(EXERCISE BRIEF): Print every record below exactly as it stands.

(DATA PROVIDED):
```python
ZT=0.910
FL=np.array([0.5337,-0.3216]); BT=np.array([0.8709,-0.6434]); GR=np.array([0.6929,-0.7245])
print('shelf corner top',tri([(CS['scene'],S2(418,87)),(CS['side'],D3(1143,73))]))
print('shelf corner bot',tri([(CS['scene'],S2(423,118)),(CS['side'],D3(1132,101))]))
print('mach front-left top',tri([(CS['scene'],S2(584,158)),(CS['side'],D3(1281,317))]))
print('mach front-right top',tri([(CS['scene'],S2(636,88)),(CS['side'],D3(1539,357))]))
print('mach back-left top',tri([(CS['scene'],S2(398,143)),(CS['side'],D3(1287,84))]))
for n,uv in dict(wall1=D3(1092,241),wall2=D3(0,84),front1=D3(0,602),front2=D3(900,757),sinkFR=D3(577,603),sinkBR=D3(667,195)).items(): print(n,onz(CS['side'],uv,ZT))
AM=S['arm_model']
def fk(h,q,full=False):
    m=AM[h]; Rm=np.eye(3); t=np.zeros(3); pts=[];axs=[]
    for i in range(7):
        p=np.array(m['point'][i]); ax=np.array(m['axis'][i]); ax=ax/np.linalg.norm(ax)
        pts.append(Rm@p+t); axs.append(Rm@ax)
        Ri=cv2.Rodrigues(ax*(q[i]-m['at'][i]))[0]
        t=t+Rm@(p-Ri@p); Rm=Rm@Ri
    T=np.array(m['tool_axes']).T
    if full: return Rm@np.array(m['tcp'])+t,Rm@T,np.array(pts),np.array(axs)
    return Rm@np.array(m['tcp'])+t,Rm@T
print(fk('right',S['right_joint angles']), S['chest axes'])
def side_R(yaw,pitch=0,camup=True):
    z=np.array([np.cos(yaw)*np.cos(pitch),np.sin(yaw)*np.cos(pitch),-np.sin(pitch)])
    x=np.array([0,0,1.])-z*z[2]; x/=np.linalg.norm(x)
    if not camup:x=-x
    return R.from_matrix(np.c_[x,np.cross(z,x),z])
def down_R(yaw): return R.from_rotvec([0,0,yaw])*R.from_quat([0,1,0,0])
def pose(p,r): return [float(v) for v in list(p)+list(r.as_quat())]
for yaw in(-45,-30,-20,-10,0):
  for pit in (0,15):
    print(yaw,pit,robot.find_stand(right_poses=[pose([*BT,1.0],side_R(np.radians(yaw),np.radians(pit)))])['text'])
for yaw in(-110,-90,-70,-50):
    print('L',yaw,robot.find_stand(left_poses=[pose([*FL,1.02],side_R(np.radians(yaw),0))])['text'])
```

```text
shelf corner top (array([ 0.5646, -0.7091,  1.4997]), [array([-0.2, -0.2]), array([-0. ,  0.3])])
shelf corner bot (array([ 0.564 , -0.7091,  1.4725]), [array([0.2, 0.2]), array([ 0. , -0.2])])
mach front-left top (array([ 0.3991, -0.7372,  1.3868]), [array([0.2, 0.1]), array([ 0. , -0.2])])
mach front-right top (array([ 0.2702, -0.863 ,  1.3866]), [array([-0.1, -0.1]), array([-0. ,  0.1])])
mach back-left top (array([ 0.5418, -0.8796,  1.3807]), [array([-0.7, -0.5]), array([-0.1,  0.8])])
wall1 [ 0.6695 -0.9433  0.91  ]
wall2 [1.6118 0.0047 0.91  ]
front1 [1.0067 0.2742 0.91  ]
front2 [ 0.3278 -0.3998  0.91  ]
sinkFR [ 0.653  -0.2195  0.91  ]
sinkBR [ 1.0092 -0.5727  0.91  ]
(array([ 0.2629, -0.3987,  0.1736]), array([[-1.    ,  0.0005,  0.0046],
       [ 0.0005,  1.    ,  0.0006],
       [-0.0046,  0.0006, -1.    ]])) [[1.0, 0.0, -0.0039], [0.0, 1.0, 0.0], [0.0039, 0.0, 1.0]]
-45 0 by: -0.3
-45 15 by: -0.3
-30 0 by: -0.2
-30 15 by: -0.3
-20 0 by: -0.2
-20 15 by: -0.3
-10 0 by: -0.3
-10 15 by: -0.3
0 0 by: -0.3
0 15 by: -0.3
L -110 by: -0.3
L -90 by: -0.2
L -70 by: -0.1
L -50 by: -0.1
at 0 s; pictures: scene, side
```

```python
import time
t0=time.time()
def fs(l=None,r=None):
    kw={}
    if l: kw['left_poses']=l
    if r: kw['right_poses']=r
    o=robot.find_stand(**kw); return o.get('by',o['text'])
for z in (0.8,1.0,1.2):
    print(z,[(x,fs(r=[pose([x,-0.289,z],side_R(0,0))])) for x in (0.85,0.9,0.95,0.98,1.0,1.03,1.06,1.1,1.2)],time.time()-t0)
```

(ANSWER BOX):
```python
ZT=0.910
FL=np.array([0.5337,-0.3216]); BT=np.array([0.8709,-0.6434]); GR=np.array([0.6929,-0.7245])
print('shelf corner top',tri([(CS['scene'],S2(418,87)),(CS['side'],D3(1143,73))]))
print('shelf corner bot',tri([(CS['scene'],S2(423,118)),(CS['side'],D3(1132,101))]))
print('mach front-left top',tri([(CS['scene'],S2(584,158)),(CS['side'],D3(1281,317))]))
print('mach front-right top',tri([(CS['scene'],S2(636,88)),(CS['side'],D3(1539,357))]))
print('mach back-left top',tri([(CS['scene'],S2(398,143)),(CS['side'],D3(1287,84))]))
for n,uv in dict(wall1=D3(1092,241),wall2=D3(0,84),front1=D3(0,602),front2=D3(900,757),sinkFR=D3(577,603),sinkBR=D3(667,195)).items(): print(n,onz(CS['side'],uv,ZT))
AM=S['arm_model']
def fk(h,q,full=False):
    m=AM[h]; Rm=np.eye(3); t=np.zeros(3); pts=[];axs=[]
    for i in range(7):
        p=np.array(m['point'][i]); ax=np.array(m['axis'][i]); ax=ax/np.linalg.norm(ax)
        pts.append(Rm@p+t); axs.append(Rm@ax)
        Ri=cv2.Rodrigues(ax*(q[i]-m['at'][i]))[0]
        t=t+Rm@(p-Ri@p); Rm=Rm@Ri
    T=np.array(m['tool_axes']).T
    if full: return Rm@np.array(m['tcp'])+t,Rm@T,np.array(pts),np.array(axs)
    return Rm@np.array(m['tcp'])+t,Rm@T
print(fk('right',S['right_joint angles']), S['chest axes'])
def side_R(yaw,pitch=0,camup=True):
    z=np.array([np.cos(yaw)*np.cos(pitch),np.sin(yaw)*np.cos(pitch),-np.sin(pitch)])
    x=np.array([0,0,1.])-z*z[2]; x/=np.linalg.norm(x)
    if not camup:x=-x
    return R.from_matrix(np.c_[x,np.cross(z,x),z])
def down_R(yaw): return R.from_rotvec([0,0,yaw])*R.from_quat([0,1,0,0])
def pose(p,r): return [float(v) for v in list(p)+list(r.as_quat())]
for yaw in(-45,-30,-20,-10,0):
  for pit in (0,15):
    print(yaw,pit,robot.find_stand(right_poses=[pose([*BT,1.0],side_R(np.radians(yaw),np.radians(pit)))])['text'])
for yaw in(-110,-90,-70,-50):
    print('L',yaw,robot.find_stand(left_poses=[pose([*FL,1.02],side_R(np.radians(yaw),0))])['text'])
```

```text
shelf corner top (array([ 0.5646, -0.7091,  1.4997]), [array([-0.2, -0.2]), array([-0. ,  0.3])])
shelf corner bot (array([ 0.564 , -0.7091,  1.4725]), [array([0.2, 0.2]), array([ 0. , -0.2])])
mach front-left top (array([ 0.3991, -0.7372,  1.3868]), [array([0.2, 0.1]), array([ 0. , -0.2])])
mach front-right top (array([ 0.2702, -0.863 ,  1.3866]), [array([-0.1, -0.1]), array([-0. ,  0.1])])
mach back-left top (array([ 0.5418, -0.8796,  1.3807]), [array([-0.7, -0.5]), array([-0.1,  0.8])])
wall1 [ 0.6695 -0.9433  0.91  ]
wall2 [1.6118 0.0047 0.91  ]
front1 [1.0067 0.2742 0.91  ]
front2 [ 0.3278 -0.3998  0.91  ]
sinkFR [ 0.653  -0.2195  0.91  ]
sinkBR [ 1.0092 -0.5727  0.91  ]
(array([ 0.2629, -0.3987,  0.1736]), array([[-1.    ,  0.0005,  0.0046],
       [ 0.0005,  1.    ,  0.0006],
       [-0.0046,  0.0006, -1.    ]])) [[1.0, 0.0, -0.0039], [0.0, 1.0, 0.0], [0.0039, 0.0, 1.0]]
-45 0 by: -0.3
-45 15 by: -0.3
-30 0 by: -0.2
-30 15 by: -0.3
-20 0 by: -0.2
-20 15 by: -0.3
-10 0 by: -0.3
-10 15 by: -0.3
0 0 by: -0.3
0 15 by: -0.3
L -110 by: -0.3
L -90 by: -0.2
L -70 by: -0.1
L -50 by: -0.1
at 0 s; pictures: scene, side
```

```python
import time
t0=time.time()
def fs(l=None,r=None):
    kw={}
    if l: kw['left_poses']=l
    if r: kw['right_poses']=r
    o=robot.find_stand(**kw); return o.get('by',o['text'])
for z in (0.8,1.0,1.2):
    print(z,[(x,fs(r=[pose([x,-0.289,z],side_R(0,0))])) for x in (0.85,0.9,0.95,0.98,1.0,1.03,1.06,1.1,1.2)],time.time()-t0)
```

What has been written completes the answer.